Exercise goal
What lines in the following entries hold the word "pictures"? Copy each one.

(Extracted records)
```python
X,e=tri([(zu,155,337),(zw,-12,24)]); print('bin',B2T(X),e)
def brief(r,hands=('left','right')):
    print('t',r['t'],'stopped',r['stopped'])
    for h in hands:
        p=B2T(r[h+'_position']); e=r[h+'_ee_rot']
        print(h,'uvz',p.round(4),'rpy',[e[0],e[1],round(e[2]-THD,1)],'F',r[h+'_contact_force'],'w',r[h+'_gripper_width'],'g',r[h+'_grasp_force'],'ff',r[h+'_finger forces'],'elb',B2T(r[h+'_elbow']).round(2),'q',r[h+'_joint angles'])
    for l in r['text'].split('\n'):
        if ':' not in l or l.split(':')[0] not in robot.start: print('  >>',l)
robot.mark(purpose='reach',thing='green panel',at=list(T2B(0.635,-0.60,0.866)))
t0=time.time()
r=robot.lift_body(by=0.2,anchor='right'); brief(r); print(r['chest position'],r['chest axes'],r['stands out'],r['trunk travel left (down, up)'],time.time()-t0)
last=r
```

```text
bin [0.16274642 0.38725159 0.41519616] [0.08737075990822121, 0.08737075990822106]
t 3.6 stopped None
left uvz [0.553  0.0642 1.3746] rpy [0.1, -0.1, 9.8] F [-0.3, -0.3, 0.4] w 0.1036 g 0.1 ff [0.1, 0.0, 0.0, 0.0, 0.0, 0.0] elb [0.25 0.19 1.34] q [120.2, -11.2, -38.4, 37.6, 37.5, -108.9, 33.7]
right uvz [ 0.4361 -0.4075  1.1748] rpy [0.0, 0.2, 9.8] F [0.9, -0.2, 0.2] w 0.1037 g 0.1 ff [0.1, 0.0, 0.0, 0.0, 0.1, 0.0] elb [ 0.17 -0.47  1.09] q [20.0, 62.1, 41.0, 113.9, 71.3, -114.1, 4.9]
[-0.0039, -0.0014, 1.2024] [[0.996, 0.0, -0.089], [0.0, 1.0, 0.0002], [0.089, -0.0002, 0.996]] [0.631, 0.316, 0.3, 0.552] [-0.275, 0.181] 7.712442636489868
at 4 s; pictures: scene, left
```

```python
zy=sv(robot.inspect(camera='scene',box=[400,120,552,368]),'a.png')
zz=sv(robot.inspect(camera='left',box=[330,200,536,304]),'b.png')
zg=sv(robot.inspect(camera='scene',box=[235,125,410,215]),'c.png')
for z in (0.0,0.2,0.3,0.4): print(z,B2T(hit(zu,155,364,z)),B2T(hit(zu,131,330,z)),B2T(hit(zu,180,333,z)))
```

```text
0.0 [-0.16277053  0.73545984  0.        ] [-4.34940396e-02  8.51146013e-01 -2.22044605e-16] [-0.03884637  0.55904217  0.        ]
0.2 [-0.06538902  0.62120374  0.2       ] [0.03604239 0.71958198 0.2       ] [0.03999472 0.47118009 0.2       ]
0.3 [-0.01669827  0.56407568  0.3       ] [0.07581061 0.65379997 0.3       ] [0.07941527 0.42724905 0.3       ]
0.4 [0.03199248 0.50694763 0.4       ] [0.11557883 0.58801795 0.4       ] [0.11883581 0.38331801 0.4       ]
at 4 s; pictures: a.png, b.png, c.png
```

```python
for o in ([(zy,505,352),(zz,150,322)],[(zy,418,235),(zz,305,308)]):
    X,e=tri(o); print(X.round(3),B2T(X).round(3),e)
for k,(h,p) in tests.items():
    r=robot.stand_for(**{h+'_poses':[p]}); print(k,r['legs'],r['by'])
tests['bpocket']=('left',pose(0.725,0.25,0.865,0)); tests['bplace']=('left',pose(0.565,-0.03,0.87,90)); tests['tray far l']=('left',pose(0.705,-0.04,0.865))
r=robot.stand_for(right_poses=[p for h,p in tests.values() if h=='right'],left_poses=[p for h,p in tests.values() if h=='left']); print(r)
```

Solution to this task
at 4 s; pictures: scene, left
at 4 s; pictures: a.png, b.png, c.png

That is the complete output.